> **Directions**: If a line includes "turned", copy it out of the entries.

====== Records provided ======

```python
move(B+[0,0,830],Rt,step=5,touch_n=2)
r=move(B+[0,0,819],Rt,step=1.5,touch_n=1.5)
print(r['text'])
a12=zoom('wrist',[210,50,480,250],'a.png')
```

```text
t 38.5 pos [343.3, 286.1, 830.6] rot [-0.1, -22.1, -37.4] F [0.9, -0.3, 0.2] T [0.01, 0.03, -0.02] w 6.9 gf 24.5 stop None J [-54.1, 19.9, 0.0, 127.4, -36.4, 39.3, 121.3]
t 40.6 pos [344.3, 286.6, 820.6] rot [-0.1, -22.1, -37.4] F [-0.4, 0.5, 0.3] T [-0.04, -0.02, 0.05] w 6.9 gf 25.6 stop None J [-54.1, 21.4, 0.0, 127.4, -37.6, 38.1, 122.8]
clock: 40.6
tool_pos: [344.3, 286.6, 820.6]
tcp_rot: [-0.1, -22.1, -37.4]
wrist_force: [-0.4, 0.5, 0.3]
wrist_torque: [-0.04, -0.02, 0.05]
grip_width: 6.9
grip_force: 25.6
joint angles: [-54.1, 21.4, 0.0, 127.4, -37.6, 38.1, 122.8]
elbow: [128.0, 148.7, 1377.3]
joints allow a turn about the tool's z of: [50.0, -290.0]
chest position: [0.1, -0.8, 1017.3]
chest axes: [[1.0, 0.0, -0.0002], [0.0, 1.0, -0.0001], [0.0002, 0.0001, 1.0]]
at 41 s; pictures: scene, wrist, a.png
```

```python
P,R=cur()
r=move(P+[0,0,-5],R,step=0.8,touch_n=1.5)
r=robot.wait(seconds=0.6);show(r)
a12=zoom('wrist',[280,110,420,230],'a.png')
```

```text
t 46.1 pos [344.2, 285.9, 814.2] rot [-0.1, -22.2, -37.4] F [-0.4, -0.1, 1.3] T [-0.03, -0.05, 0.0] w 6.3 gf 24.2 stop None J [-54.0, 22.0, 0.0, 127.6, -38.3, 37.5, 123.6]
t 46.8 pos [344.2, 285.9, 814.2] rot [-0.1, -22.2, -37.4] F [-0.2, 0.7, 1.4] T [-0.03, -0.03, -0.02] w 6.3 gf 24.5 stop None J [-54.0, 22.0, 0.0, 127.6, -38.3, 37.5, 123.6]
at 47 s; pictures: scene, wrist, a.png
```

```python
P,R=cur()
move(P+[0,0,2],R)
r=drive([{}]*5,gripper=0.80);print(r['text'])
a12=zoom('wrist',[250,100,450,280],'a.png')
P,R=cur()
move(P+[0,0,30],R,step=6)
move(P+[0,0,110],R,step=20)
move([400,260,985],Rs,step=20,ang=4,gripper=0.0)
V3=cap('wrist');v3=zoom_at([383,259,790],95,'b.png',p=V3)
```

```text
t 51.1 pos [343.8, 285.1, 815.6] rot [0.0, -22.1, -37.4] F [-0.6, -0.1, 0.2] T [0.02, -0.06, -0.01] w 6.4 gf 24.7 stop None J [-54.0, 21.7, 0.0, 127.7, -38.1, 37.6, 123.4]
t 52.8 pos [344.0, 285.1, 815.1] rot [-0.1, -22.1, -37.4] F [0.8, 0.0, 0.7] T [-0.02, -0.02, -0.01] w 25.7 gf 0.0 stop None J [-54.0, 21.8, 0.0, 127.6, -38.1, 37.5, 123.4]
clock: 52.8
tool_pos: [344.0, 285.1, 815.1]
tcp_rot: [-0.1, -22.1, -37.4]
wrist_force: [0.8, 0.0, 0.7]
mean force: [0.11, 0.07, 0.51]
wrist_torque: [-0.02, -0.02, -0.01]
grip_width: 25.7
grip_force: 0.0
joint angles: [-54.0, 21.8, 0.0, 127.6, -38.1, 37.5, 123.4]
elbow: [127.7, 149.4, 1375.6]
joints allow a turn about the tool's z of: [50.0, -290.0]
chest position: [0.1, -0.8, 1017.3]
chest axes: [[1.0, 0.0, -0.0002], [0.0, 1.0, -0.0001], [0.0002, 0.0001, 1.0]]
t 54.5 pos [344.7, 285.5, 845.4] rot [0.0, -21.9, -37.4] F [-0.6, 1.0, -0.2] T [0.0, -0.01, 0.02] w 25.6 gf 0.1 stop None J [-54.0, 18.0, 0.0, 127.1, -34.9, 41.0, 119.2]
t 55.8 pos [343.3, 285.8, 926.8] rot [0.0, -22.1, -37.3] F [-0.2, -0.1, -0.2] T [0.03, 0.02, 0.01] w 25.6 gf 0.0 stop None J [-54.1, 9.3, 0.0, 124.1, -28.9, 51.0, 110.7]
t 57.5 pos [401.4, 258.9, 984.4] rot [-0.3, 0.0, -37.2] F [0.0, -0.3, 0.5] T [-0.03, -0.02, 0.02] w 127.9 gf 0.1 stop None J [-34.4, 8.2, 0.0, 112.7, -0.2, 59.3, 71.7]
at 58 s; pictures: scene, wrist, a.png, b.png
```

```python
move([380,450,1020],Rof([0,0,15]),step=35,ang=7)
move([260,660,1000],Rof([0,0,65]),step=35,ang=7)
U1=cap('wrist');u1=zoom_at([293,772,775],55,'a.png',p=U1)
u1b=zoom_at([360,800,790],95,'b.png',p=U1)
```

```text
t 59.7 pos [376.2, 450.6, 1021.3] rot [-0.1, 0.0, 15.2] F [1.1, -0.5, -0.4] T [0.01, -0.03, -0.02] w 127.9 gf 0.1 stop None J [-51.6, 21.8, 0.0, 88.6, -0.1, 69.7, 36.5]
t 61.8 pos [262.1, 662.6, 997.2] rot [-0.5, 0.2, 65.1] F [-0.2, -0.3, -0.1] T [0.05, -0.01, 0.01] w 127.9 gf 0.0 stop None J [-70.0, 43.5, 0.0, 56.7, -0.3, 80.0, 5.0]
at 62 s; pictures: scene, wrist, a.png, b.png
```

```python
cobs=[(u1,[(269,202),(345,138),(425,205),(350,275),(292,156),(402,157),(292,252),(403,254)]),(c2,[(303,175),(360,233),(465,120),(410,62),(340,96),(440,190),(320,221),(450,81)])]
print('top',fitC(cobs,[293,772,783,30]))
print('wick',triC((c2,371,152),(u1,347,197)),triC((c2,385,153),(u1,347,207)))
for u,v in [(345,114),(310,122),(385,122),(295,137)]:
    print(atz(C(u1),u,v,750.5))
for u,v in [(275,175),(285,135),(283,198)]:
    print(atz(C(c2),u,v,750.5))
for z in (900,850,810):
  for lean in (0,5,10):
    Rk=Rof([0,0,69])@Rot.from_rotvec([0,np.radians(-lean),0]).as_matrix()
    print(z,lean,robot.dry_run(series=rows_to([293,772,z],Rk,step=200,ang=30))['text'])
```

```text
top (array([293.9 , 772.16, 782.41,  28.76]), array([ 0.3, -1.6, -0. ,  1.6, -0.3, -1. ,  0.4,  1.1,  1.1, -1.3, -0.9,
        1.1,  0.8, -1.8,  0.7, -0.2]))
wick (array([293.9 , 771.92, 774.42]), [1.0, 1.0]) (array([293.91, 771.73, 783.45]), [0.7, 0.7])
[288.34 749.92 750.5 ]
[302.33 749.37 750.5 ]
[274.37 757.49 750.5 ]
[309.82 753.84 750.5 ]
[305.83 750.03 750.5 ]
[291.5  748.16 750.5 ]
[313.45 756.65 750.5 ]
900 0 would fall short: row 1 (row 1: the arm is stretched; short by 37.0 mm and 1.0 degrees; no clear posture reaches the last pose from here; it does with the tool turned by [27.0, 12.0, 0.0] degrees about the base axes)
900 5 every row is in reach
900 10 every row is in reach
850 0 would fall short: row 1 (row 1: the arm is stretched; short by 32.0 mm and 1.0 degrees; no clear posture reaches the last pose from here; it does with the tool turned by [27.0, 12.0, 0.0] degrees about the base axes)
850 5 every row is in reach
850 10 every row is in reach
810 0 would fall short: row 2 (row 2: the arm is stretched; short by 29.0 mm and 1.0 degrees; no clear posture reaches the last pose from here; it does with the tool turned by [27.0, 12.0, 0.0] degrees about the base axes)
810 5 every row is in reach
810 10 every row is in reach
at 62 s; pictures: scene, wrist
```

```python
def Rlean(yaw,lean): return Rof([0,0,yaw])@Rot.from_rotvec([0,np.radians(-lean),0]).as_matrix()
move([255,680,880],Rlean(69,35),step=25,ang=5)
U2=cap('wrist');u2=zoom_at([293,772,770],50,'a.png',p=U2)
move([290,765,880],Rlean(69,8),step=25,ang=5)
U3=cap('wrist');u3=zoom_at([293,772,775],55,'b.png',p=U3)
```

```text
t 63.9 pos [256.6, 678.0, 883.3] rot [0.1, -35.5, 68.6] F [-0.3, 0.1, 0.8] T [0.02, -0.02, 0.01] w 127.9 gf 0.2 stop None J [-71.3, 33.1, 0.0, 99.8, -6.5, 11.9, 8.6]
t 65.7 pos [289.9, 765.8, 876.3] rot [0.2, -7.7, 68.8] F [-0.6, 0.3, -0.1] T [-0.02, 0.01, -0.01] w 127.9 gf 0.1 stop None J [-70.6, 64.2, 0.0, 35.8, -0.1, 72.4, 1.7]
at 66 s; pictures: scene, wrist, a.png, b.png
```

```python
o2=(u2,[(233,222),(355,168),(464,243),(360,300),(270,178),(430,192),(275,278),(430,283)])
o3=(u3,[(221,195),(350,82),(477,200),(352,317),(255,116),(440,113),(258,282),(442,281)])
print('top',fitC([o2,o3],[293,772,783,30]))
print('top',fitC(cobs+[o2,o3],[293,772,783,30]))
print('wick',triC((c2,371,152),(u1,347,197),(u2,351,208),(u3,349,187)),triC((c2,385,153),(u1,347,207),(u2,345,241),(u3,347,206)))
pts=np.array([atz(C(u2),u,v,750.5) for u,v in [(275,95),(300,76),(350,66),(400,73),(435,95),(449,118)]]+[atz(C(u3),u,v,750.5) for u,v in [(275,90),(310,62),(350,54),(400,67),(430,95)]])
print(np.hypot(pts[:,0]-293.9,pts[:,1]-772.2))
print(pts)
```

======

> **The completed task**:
900 0 would fall short: row 1 (row 1: the arm is stretched; short by 37.0 mm and 1.0 degrees; no clear posture reaches the last pose from here; it does with the tool turned by [27.0, 12.0, 0.0] degrees about the base axes)
850 0 would fall short: row 1 (row 1: the arm is stretched; short by 32.0 mm and 1.0 degrees; no clear posture reaches the last pose from here; it does with the tool turned by [27.0, 12.0, 0.0] degrees about the base axes)
810 0 would fall short: row 2 (row 2: the arm is stretched; short by 29.0 mm and 1.0 degrees; no clear posture reaches the last pose from here; it does with the tool turned by [27.0, 12.0, 0.0] degrees about the base axes)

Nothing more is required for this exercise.